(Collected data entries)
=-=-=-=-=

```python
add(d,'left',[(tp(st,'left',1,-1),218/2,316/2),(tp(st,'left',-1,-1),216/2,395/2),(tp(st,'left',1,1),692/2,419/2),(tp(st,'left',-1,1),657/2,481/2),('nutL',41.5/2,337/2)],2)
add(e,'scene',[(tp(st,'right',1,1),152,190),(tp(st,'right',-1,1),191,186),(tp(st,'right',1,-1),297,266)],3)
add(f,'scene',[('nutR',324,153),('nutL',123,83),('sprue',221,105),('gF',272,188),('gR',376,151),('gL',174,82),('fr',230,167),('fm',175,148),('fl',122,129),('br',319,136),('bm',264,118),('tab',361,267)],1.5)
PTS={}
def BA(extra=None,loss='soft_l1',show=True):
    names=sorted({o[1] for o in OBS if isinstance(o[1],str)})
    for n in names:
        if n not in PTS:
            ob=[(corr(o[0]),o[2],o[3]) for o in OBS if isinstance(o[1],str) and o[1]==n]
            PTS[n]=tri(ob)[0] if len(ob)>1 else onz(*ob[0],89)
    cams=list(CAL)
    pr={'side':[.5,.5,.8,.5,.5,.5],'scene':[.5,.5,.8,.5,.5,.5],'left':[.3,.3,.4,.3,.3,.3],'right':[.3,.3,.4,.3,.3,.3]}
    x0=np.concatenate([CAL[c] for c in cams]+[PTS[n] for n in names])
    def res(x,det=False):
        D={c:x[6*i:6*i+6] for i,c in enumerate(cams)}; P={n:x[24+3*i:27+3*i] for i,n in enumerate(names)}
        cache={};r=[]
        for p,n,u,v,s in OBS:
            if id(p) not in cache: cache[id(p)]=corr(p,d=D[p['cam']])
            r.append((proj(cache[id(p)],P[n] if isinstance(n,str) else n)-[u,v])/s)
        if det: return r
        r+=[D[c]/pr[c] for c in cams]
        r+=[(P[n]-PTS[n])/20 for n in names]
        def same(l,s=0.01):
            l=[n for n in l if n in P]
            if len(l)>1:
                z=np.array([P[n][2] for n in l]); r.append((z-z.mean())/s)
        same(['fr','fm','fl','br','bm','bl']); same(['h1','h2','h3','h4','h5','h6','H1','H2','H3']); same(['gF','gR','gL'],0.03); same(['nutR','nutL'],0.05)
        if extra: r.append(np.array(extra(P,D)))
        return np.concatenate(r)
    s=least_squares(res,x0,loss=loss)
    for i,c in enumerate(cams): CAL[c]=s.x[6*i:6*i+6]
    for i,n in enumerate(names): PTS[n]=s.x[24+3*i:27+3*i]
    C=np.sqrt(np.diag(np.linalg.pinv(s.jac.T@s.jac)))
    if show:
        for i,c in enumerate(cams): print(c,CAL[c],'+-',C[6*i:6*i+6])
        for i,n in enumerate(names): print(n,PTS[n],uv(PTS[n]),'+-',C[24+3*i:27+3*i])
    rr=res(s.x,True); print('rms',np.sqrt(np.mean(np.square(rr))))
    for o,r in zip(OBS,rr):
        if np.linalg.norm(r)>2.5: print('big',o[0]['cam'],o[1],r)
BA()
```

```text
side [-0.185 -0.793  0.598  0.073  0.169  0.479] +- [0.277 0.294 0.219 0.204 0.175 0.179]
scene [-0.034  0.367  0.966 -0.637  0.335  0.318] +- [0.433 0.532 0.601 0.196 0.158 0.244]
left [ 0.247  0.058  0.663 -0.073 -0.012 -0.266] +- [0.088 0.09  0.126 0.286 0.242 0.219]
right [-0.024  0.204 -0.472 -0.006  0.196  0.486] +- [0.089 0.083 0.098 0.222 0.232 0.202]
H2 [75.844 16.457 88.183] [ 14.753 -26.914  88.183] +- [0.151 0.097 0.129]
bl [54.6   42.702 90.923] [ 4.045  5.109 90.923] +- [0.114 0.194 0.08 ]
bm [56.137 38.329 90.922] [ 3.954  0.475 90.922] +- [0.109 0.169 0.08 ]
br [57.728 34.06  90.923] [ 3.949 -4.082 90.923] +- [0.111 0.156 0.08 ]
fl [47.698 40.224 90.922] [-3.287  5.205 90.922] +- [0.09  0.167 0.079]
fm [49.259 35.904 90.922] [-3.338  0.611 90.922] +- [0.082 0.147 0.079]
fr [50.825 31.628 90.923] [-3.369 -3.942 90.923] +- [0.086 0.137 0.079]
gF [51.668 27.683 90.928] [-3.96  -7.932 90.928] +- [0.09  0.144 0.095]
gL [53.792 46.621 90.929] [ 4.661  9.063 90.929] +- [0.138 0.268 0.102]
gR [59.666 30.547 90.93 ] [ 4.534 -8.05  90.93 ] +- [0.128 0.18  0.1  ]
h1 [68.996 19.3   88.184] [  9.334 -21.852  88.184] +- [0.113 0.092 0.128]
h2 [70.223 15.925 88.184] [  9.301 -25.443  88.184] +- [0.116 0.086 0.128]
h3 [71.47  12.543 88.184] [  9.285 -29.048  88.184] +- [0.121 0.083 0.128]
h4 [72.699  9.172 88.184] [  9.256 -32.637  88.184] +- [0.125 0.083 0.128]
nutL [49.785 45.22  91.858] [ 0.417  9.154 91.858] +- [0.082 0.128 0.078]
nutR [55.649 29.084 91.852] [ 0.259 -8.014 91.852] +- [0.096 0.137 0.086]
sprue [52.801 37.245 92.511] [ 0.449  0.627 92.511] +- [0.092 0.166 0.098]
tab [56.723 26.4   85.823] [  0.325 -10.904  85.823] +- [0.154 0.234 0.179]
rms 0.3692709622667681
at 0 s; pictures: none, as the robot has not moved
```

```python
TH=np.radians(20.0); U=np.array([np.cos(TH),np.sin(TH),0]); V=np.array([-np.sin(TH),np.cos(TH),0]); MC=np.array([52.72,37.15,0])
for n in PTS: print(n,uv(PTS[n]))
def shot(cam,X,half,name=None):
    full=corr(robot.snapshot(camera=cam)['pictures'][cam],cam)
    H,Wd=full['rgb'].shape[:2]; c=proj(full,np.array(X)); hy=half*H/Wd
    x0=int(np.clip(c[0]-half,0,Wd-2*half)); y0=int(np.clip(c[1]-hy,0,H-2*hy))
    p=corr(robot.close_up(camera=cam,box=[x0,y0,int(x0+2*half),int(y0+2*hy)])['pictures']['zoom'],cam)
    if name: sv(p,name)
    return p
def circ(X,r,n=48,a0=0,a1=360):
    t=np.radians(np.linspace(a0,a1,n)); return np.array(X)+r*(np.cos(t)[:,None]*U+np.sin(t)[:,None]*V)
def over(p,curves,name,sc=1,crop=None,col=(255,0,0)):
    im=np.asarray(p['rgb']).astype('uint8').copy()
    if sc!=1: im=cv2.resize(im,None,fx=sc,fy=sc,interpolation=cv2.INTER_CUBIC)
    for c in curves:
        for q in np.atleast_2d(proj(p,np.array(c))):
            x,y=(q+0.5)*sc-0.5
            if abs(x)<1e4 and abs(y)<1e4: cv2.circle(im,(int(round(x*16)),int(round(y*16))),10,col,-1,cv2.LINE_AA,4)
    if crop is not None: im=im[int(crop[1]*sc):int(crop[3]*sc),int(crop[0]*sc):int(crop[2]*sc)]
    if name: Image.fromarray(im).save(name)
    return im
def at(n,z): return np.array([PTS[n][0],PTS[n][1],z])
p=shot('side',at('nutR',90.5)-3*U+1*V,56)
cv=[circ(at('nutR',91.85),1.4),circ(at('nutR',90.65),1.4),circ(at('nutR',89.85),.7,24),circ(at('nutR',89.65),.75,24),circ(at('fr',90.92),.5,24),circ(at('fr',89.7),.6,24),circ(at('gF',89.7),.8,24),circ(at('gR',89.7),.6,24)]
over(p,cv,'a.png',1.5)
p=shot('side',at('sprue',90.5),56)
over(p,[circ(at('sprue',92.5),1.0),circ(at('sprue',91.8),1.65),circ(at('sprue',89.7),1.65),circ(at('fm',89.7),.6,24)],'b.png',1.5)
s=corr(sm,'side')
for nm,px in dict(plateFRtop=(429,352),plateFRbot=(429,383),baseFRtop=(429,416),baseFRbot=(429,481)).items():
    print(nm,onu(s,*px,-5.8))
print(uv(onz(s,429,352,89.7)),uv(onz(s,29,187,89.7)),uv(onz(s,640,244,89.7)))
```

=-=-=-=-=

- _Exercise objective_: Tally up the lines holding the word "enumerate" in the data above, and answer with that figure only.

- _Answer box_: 5